На нашей улице жили только гулящие женщины. Других женщин на этой улице не было. Их руки были покрыты кривыми самопальными татуировками и шрамами.
Славуся часто хулиганила на работе и по вечерам жаловалась мне, что ее снова прибили, дали вина и назвали гулящей. Чтобы утешить ее, я совала голову ей под свитер и целовала сосочки и пупочек. На ее животике росли светлые и жесткие волосы. Но она не спешила возбуждаться и критически оглядывала меня, указывая на свинцовые мерзости костляво-опухшей жизни. Временами она говорила, как Горький в "Университетах": называла меня во множественном числе, велела сменить рубашку и проч. Чуть покрасневшие от насморка крылья моего носа превращались у нее в сизые, пористые, мясистые и похотливые, сносная рубаха от Кельвина Кляйна - в жалкое грязное рубище, волосы становились сальными и всклокоченными прямо на глазах - весь мир тускнел и проваливался, как нос сифилитика… Потрогав ее гульфик, я нашла его мокрым, а она в припадке действительности, опоенной сатрапами, стала яростно тереть руками причинное место, а потом картинно нюхать их, изображая крайнее блаженство и даже оргазм.
- Да! - кричала она. - Обоссатушки! Опять обоссатушки! Ха-ха! Да! Вы, надменные, присно засранные, исполненные той унылой говнистости пирога, когда и горе-то… Горе! Какое горе! Я - мандавошка! Ссыте на меня, унылые женщины!

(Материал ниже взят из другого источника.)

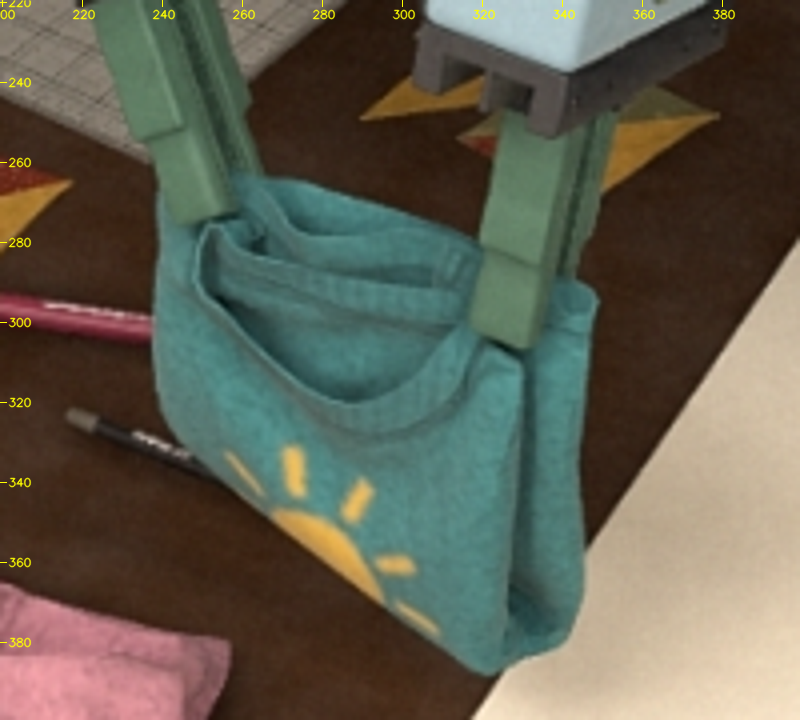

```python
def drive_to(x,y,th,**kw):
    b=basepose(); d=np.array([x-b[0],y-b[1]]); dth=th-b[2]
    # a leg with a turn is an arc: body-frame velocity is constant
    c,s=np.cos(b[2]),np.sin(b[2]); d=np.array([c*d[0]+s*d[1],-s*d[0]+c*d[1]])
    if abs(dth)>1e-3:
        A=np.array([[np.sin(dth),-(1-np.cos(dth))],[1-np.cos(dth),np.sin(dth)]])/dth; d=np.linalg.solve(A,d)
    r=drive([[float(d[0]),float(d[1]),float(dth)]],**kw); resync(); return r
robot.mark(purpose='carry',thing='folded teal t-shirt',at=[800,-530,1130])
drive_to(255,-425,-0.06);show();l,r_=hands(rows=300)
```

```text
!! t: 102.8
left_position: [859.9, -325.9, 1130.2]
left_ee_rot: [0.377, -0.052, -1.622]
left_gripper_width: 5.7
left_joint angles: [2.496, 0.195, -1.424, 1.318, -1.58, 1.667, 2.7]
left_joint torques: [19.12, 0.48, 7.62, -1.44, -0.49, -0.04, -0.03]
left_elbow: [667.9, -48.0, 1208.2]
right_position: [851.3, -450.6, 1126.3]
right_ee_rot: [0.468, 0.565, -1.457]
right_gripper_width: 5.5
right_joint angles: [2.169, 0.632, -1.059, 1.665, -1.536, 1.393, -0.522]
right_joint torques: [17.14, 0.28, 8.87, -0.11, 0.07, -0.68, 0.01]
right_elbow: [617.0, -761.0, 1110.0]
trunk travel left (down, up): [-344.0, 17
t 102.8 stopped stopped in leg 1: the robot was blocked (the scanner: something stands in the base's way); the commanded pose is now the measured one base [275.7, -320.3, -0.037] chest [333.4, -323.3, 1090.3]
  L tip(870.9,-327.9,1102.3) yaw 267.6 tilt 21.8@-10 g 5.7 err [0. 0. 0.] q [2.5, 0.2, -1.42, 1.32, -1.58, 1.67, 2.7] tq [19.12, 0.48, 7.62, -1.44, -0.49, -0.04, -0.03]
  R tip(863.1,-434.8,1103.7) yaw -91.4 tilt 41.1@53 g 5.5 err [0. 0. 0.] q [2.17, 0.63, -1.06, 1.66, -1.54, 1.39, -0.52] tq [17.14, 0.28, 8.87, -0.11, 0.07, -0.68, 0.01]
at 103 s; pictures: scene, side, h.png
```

После всего сказанного она повалилась на кровать и захрапела. Я долго принюхивалась и приглядывалась к этому странному проспиртованному существу и думала, что я вообще в ней нашла. Водки она мне все-таки притаранила. Выпивая ее, я стянула со Славуси носки, погладила пяточки, поцеловала одну из них, попыталась снять мокрые штаны - но она плотно склеила ласты.

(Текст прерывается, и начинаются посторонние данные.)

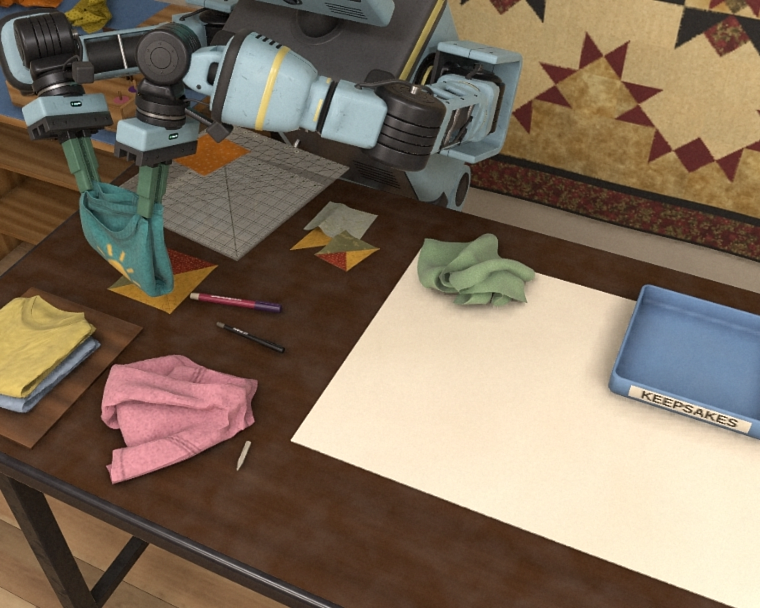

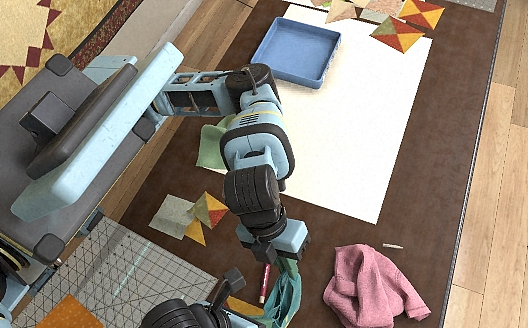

Потерев себе нос грязным кулаком, она свернулась еще калачистее и опять отключилась.
Пришла с дискотеки веселая Паша и зашагала с шариками по коридору. Я чуть не сблевала от ее духов, выпила и втянула носом остатки Славусиного запаха в кухне. Бабки кончались. Было прозрачно грустно. Голод отпустил маленько. Я постукивала по бутылке ногтем, подперев голову кулаком, потом достала из помойки пакет макдоналдовой картошки, выброшенной. Пашей, и разделила на две равные порции: нам со Славусей на завтрак. Я думала о том, что только моя недюжинная натура может вынести такую голодную и пьяную жизнь, как сказал некогда трущобный дядя Гиляй.

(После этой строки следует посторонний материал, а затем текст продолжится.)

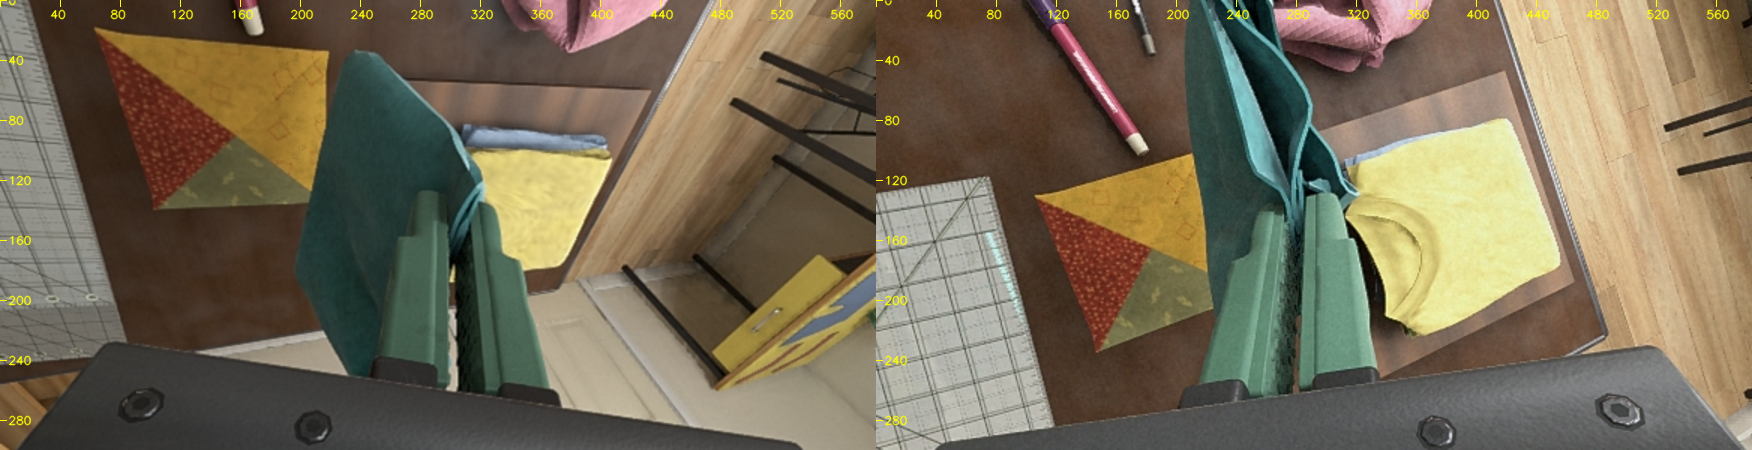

Я стала вспоминать, как меня выгнали из дома в восемнадцать лет за то, что я подняла во дворе юбку по просьбе моего любимого Вити Комарова. Дом был ведомственный, и родители очень испугались позора. Во дворе было много народу: сумерничали баянисты и балалаечники оркестра народных инструментов, с ними поддавали и певцы, и балерины, переквалифицировавшиеся после пенсии в поэтесс, и непьющий физик Гартман, который не проходил по ведомству, а просто любил послушать чужие разговоры и пристально вглядывался в говорящих сквозь сильные очки.
Выгнали меня, правда, не на улицу: избрали компромиссный вариант - отстегнули захламленную миниатюрную квартирку, сшитую из дополнительных площадей; не кооператив, конечно; так - для складирования старых журналов и мебели.
Я тогда умела только ебаться, есть, пить, читать, стирать трусы и помнила несколько стихов из школьной программы. Начались кровавые бытовые будни, бессонница от голода, всякие-разные странности… А тут и Витю посадили.